É a seguinte a dinâmica processual que releva no recurso:

1. Foi quesitado no âmbito da acção sobre se as rés acordaram na retirada do imóvel do património de "B", Ldª para prejudicar a autora e os seus credores.

2. A autora, na diligência pericial que requereu, com vista à prova dos factos mencionados sob 1, formulou quesitos no sentido de saber se com a passagem gratuita do edifício da ré B para a ré "C", Ldª agravou mais a possibilidade de a primeira satisfazer os seus débitos na medida em que tal acto diminui o património da primeira das referidas rés, e no período de Agosto a Dezembro de 1993 quais tinham sido os cheques por ela passados a favor do sócio H e respectivo montante.

3. A autora, no instrumento de oferecimento de prova requereu que o tribunal oficiasse ao Banco D, SA, Marinha Grande, a fim de juntar ao processo o extracto da conta de depósitos à ordem de B referente a cheques e fotocópias deles, e ao "E", SA e ainda, no mesmo sentido, ao Banco "F", SA, o que foi deferido e executado.

4. O Banco "D", SA e o "E", SA solicitaram ao tribunal da 1ª instância a informação da legislação que lhes permitia violar o segredo bancário e o Banco "F", SA respondeu no sentido de recusar a ordem do tribunal sem autorização expressa do seu cliente que aguardava.

5. A autora requereu no tribunal da 1ª instância, no dia 14 de Setembro de 1998, que ordenasse às mencionadas entidades bancárias o cumprimento do despacho mencionado sob 3 e a remessa dos elementos solicitados com vista à descoberta da verdade material.

6. No dia 29 de Setembro de 2003, a autora expressou ao tribunal que os elementos solicitados pelo tribunal àqueles bancos eram necessários para a descoberta da verdade material, designadamente para que os peritos pudessem realizar eficazmente o seu trabalho, reiterando dever ser-lhes ordenado que os fornecessem.

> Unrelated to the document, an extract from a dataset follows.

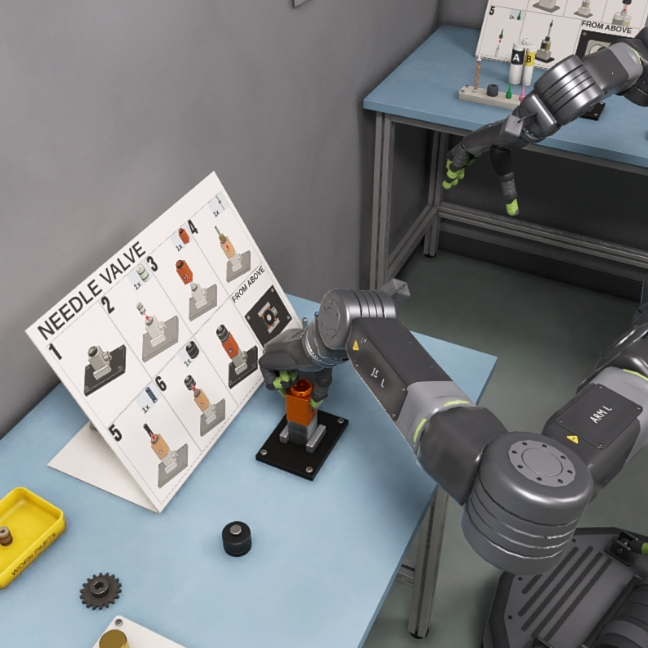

7. O tribunal da 1ª instância, em despacho proferido no dia 3 de Outubro de 2003, declarou que, independentemente da questão do apuramento da verdade, por existir sigilo bancário em que o Banco "G", SA se escudava para não fornecer os aludidos elementos, não lhe poder ser exigido que os oferecesse.

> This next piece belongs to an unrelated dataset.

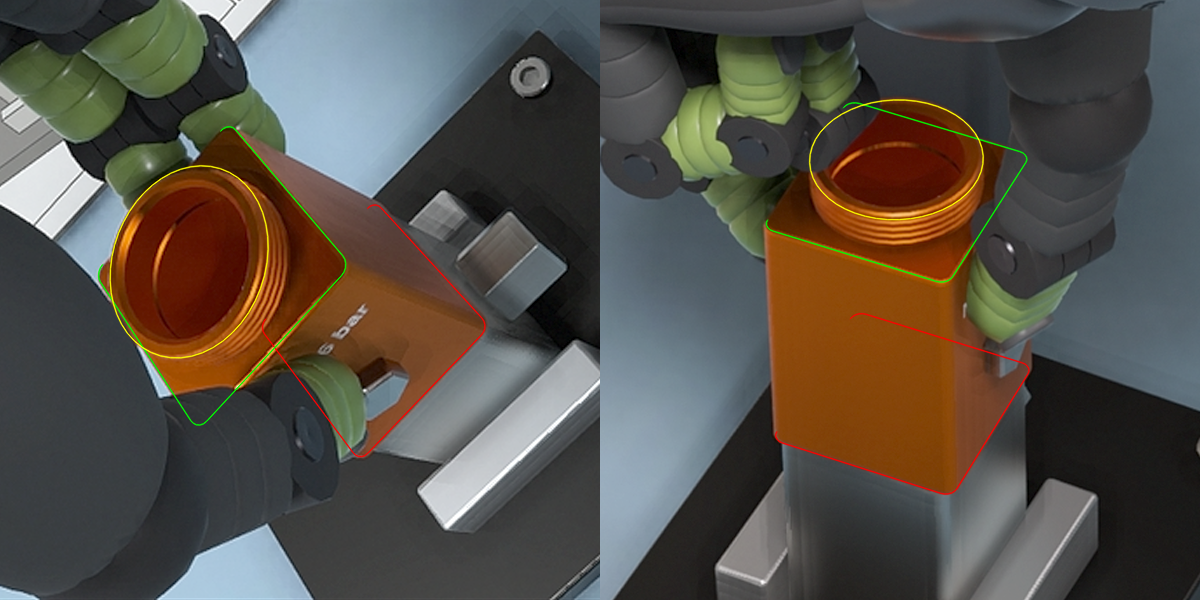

8. A autora requereu ao tribunal, no dia 21 de Outubro de 2003, o esclarecimento do despacho mencionado sob 7, tendo o respectivo juiz proferido outro, expressando que nele se especificava que a razão pela qual não se podia obrigar o notificado a prestar os esclarecimentos era o sigilo bancário e que isso constituía excepção ao regime regra do artigo 519º do Código de Processo Civil.

III

A questão essencial decidenda é a de saber há ou não fundamento legal para a insistência junto da banca no sentido de fornecer informações sobre a conta de depósitos de "B" Ldª.

Tendo em conta o conteúdo do acórdão recorrido e das conclusões de alegação da recorrente, a resposta à referida questão pressupõe a análise da seguinte problemática:

- âmbito do recurso de agravo em causa;

- síntese do regime legal do segredo bancário;

- âmbito do princípio do inquisitório e do dever de colaboração de terceiros com a administração da justiça;

- interpretação normativa operada pela Relação implicou ou não a violação do princípio constitucional do acesso ao direito e aos tribunais?

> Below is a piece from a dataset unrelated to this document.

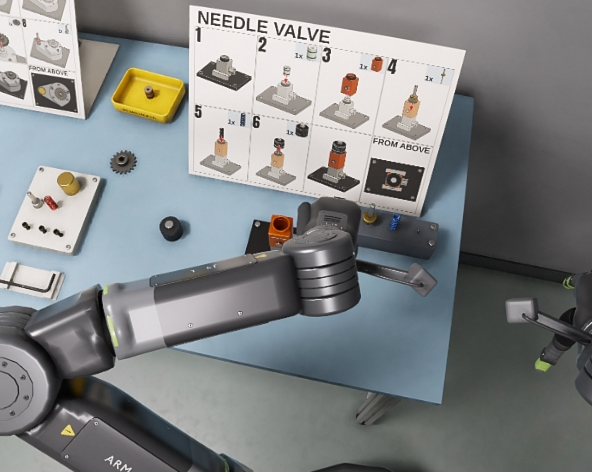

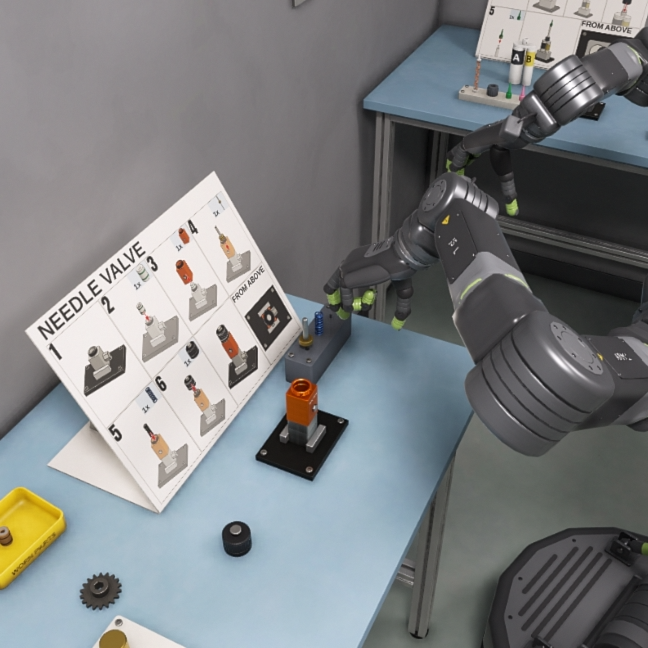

- síntese da solução para o caso espécie decorrente dos factos e da lei.

Vejamos, de per se, cada uma das referidas sub-questões.

1.

Comecemos pela delimitação do âmbito do recurso de agravo em causa, tendo em conta o objecto do acórdão recorrido.

A recorrente termina o elenco das suas conclusões de alegação de modo essencialmente idêntico ao que fizera no recurso de agravo do despacho proferido no tribunal da 1ª instância, expressando dever declarar-se que o requerido pelos peritos não viola o sigilo bancário e dar-se cumprimento ao que requerera naquele tribunal, ou se assim não fosse, notificarem-se as recorridas para exibirem aos peritos os documentos de que necessitem para complementar a peritagem e ou forem solicitados que legalmente façam parte integrante das suas escritas ou darem autorização para tal se for caso disso.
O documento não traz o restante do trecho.